Before the war, almost all the broadcast news stories on Iraq originated with the federal government. PBS’ Bill Moyers noted that “of the 414 Iraq stories broadcast on NBC, ABC, and CBS nightly news, from September 2002 until February 2003, almost all the stories could be traced back to sources from the White House, the Pentagon, and the State Department.”

But this record of servility and deceit has not slackened the media’s enthusiasm to drench Memorial Day with sanctimony.

In reality, Memorial Day should be a time to remember the government’s crimes against the people. Politicians have perennially sent young Americans to die for false causes or on wild-goose chases.

Over the past century, war memorials have become increasingly popular. However, most of the memorials do little or nothing to inform people of the chicaneries or deceits that paved the way to or perpetuated the war. It would be a vast improvement if each war memorial also had an adjacent monument of major lies—such as an engraved plaque listing the major deceits by which the American public were swayed to support sending American boys off to die for some grand cause.

The Vietnam War memorial in Washington, for instance, lists the names of each American killed in that conflict. If that memorial could be complemented by excerpts from the Pentagon Papers—or from some of the major admissions of deceit by some of that war’s policymakers—the effect on the public would be far more uplifting.

General Patton said that an ounce of sweat can save a pint of blood. Similarly, a few hours studying the lessons of history can prevent heaps of grave-digging in the coming years. President Trump has saber-rattled against Iran, North Korea, Syria, and other nations. His bellicose rhetoric should spur Americans to review the follies and frauds of past wars before it is too late to stop the next pointless bloodbath.

Memorial Day can benefit from the creativity of free spirits across the board. Tom Blanton, the mastermind of the website Project for a New American Revolution, proposed in an exchange on my website changing Memorial Day to make it far more realistic:

It used to be that Memorial Day was to honor dead soldiers. In recent years, we are asked to also honor veterans (who already have a day) and active duty members of the armed services. This may be an indication that the politicians feel there aren’t enough dead soldiers…

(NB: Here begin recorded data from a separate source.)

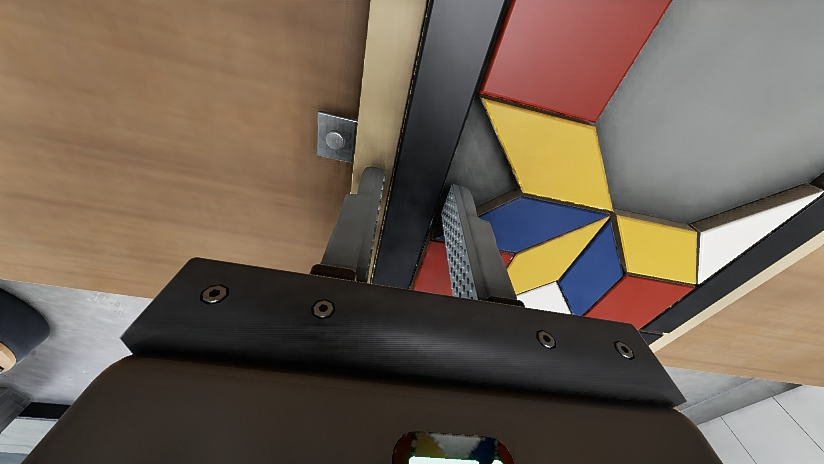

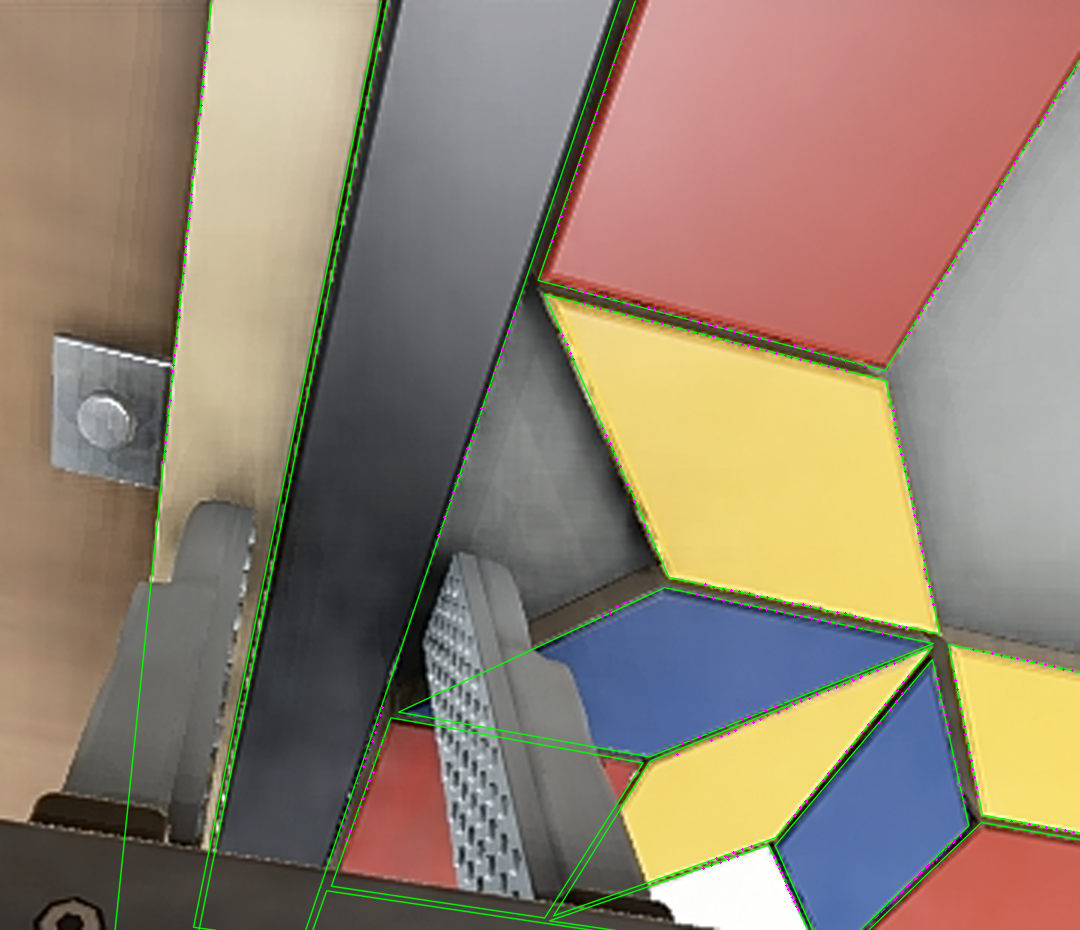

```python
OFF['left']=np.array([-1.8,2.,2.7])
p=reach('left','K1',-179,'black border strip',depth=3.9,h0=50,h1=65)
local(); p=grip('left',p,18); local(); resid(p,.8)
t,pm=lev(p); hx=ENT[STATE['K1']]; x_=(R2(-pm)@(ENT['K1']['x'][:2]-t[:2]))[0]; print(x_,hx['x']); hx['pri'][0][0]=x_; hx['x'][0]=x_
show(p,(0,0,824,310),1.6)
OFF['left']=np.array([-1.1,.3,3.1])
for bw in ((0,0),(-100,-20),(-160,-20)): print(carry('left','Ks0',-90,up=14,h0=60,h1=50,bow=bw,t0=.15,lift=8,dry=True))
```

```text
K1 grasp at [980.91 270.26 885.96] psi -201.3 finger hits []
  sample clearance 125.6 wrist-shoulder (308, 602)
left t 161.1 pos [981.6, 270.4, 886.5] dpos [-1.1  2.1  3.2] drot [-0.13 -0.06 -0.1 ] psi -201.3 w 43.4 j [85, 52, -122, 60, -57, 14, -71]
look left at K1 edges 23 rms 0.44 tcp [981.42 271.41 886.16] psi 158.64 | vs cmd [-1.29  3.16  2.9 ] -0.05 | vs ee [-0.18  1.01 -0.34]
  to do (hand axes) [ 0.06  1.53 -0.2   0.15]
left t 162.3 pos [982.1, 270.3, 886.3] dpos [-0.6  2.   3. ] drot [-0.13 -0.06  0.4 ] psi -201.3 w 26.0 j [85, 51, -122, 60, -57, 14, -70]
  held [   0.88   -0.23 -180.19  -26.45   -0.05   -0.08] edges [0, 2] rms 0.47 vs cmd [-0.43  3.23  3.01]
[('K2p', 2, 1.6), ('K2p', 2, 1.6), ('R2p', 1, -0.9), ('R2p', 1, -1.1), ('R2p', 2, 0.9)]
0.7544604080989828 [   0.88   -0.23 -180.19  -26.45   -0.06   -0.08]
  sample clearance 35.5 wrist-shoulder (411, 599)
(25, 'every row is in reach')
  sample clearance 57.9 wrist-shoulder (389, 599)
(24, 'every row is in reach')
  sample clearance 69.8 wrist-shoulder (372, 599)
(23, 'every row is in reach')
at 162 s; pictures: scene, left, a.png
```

I think Memorial Day should simply be renamed Tombstone Day and people should decorate their yards with styrofoam tombstones like they do for Halloween. True-believers might even consider a few flag-draped coffins made of cardboard and maybe hanging dismembered arms and legs made of rubber from their trees.

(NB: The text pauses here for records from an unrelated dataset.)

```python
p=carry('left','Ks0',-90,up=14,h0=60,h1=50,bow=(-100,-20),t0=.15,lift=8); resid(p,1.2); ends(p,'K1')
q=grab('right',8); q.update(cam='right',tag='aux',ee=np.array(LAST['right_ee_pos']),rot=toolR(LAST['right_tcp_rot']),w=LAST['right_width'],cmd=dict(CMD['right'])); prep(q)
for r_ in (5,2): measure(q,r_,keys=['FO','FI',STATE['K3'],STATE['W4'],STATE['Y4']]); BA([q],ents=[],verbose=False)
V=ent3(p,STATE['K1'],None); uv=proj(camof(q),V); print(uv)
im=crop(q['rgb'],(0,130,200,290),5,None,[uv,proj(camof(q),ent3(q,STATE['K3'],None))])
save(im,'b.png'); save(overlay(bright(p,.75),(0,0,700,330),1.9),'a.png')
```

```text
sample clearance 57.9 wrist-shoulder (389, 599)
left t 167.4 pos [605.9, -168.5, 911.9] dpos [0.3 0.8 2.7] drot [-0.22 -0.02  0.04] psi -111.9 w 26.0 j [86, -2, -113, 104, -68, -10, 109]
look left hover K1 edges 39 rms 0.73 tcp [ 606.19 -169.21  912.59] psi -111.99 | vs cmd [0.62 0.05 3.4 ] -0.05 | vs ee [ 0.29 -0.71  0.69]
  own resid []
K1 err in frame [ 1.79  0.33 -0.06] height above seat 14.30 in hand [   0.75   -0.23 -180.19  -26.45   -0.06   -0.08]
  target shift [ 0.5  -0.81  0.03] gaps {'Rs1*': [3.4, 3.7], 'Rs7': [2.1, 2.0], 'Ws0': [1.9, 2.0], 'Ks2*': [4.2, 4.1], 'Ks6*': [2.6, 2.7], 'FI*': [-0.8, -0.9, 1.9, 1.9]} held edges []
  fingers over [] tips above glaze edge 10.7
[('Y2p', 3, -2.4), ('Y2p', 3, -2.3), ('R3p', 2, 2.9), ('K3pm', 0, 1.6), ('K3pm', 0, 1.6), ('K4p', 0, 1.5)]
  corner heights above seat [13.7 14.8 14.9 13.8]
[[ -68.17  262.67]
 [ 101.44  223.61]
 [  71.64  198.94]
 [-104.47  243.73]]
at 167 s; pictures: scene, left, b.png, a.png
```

Blanton’s proposal would provide a shot in the arm for party stores during the slow period between Valentine’s Day and Halloween. And it would be a spark for conversations that were far more substantive than the usual flag waving.

I would favor celebrating Memorial Day the way the British used to celebrate Guy Fawkes Day. Fawkes was the leader of a conspiracy in 1604 to blow up the Parliament building in London. Until recently, the British celebrated the anniversary of that day by burning Guy Fawkes in effigy. (Government officials have recently banned such burnings on the grounds that something bad might happen because of the fires. The movie V for Vendetta probably made some bureaucrats nervous.)

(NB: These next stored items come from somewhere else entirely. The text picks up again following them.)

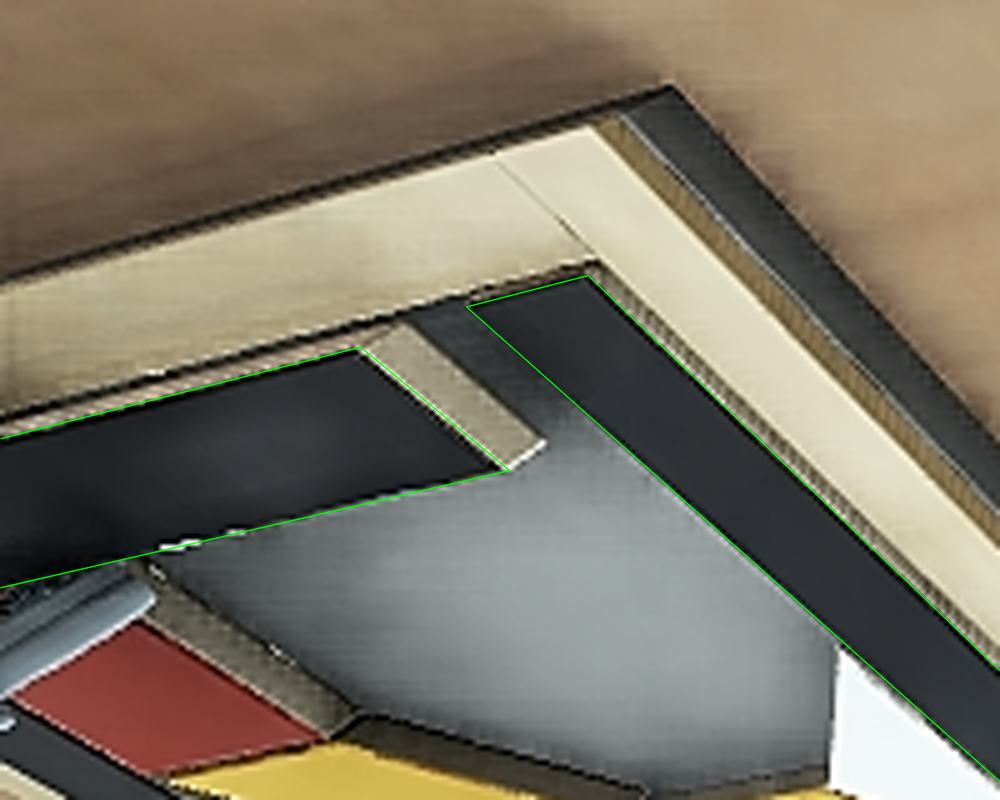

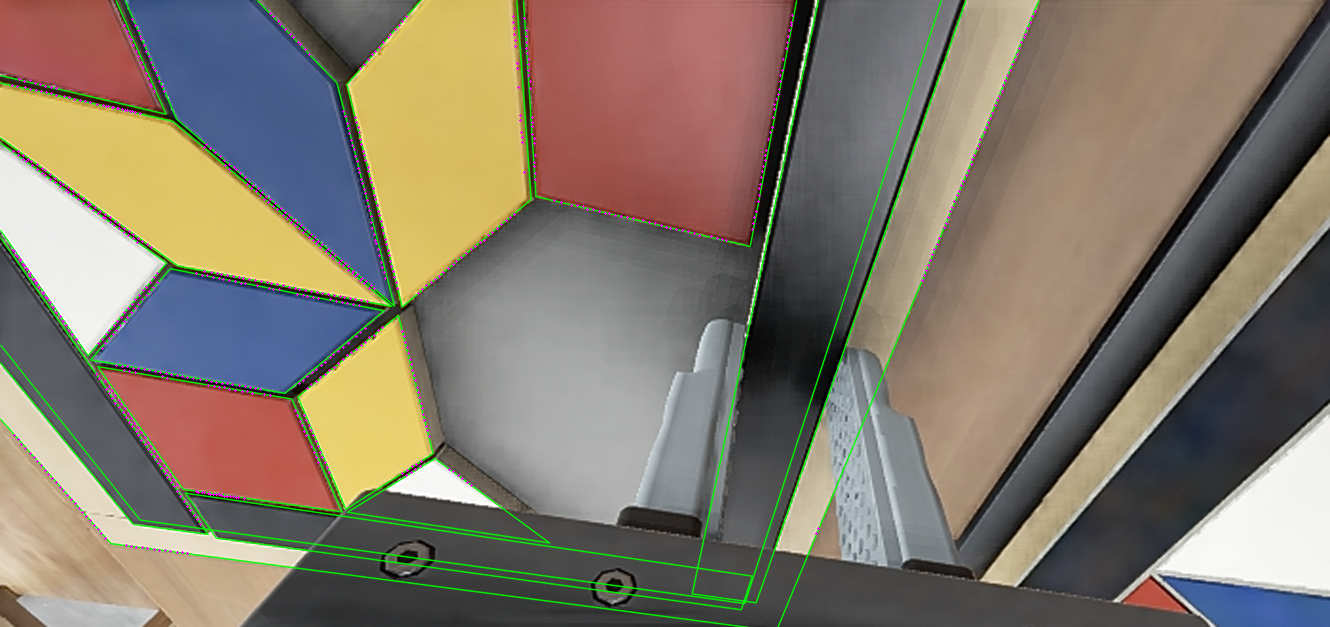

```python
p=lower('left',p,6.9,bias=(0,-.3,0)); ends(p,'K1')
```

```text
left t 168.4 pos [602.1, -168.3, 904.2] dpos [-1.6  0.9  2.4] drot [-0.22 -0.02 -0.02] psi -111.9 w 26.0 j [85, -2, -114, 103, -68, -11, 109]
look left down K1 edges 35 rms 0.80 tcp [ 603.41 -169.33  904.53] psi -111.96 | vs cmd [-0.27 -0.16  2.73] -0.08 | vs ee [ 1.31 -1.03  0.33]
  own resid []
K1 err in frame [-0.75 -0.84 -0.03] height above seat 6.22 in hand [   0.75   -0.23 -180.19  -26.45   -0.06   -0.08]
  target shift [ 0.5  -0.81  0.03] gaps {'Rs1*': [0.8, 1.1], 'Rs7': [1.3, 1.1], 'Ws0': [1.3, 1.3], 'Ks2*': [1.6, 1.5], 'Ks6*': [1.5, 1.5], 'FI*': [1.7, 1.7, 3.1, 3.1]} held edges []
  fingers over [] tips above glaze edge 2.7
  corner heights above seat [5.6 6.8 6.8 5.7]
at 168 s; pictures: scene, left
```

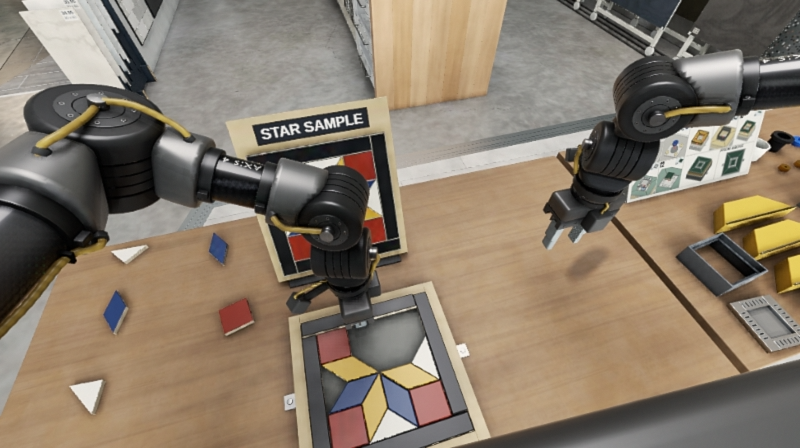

It would be appropriate to celebrate Memorial Day by burning in effigy the politicians whose lies led to the deaths of so many Americans (and innocent foreigners). Those whose images deserve to be torched run the gamut from Lyndon Johnson to Defense Secretary Robert McNamara to Richard Nixon to Bill Clinton (Kosovo) to George W. Bush (Iraq, et cetera), to Barack Obama (Afghanistan, Libya, et cetera). Donald Trump’s warring has primarily resulted in the killing of foreigners, but they are also worthy of remembrance and lamentation. The burnings could be accompanied by recitations of the major offenses against the truth and liberty that each politician committed.

The best way to honor American war dead is to cancel politicians’ prerogative to send troops abroad to fight on any and every pretext. And one of the best steps towards that goal is to remember the lies for which soldiers died.